My mind was super clear - this was not something I wanted to be a part of, no matter the amount of money thrown at me. Don't get me wrong, I come from a middle-class Indian family. So it isn't like I had a bed of cash which I slept on that gave me the comfort to take this decision. It was just that I was brought up in a way where money was an enabler, never a want. It had aligned my lifestyle such that I didn't need much to live comfortably.
However, friends around me started singing caution tales. "Karthik, this is career suicide. In 4-5 years, your friends (read 'us') would have gone way past you in their careers. Then you'll look back at this decision and regret it." Written in quotes, but ya, sort of a paraphrased version of what a lot of friends told me.
With a smile I listened to it all. It didn't matter where my friends were or would be in their careers. I knew one thing for sure - I wouldn't be happy if I continued to work in that job and that was all I needed to make the decision. Sorry J.P. Morgan, no more blood-sucking hours from me. Here's the beginning of finding my inner entrepreneur's motivation.
At around the same time I had given the CAT - an MBA entrance exam for Indian colleges - and had gotten through. I thought that an MBA might give me the time to decide what move I wanted to make next. And boy did it deliver for me instantly!
When I went to college, what I saw was an absolute circus. My classmates were already getting ready to battle it out for the internship placements. And this wasn't their fault alone - the system was set up to give importance only to placements. Everything else - learning, making friends, finding what you actually enjoy and want to do in your career - was secondary.
Here I was, once again, with people who were ready to commit their lives to something, without actually considering if it was right for them. I had lived that life and I didn't want any part of it. I promptly opted out of the placements and decided to act on entrepreneurial motivation - it was time for me to actually start something of my own and define the kind of life I want to lead.

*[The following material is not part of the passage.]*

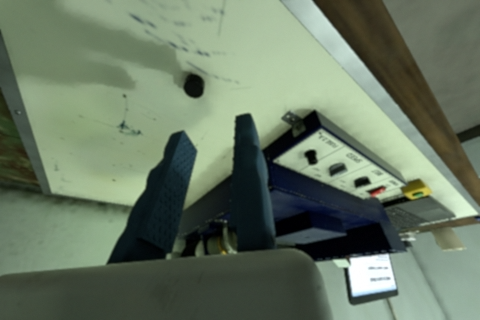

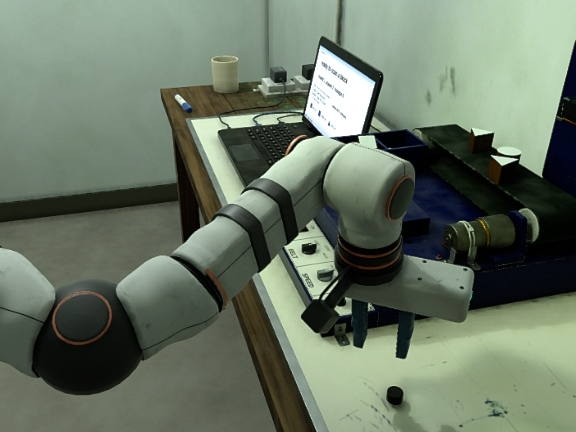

People tell tales of how their startup idea found them. How the motivation to become an entrepreneur had been a part of them since childhood. How building startups was always the only thing they wanted to do in life. In all honesty, that wasn't the case for me. It's just that entrepreneurship is the only way of life that gives me happiness.
It is work that I have chosen and I love doing. People I love to work with. No competition on any random structures placed by external parties. Just logical goals that make sense for my startup and are worth fighting for.
Could I have been richer if I had taken the job at London? Or through placements at the MBA college? Hell yeah! I certainly don't want to sound philosophical here, but just posing the simplest question - aren't we doing all of this to be happy? Why chase something (money/career/<insert other materialistic things>) that could then maybe deliver happiness, rather than directly chasing happiness today. That's it. That was the motivation to become an entrepreneur - to be happy.
So to finally answer the question in the long-winded manner I tend to, I decided to start-up because I realised it makes me happy. Today. Not at a future mythological time. And I have made this promise to myself, that the day even entrepreneurship doesn't motivate me or give me happiness, it would be time to move on from it too.
So if you are struggling with any decision, especially career-wise, maybe that's the question to ask - what's going to give you the maximum happiness today. It might sound like I am trivialising things, but frankly, I have found that more often than not, it leads to the best outcomes.
So, does this story prompt some kind of change? At least a few thoughts?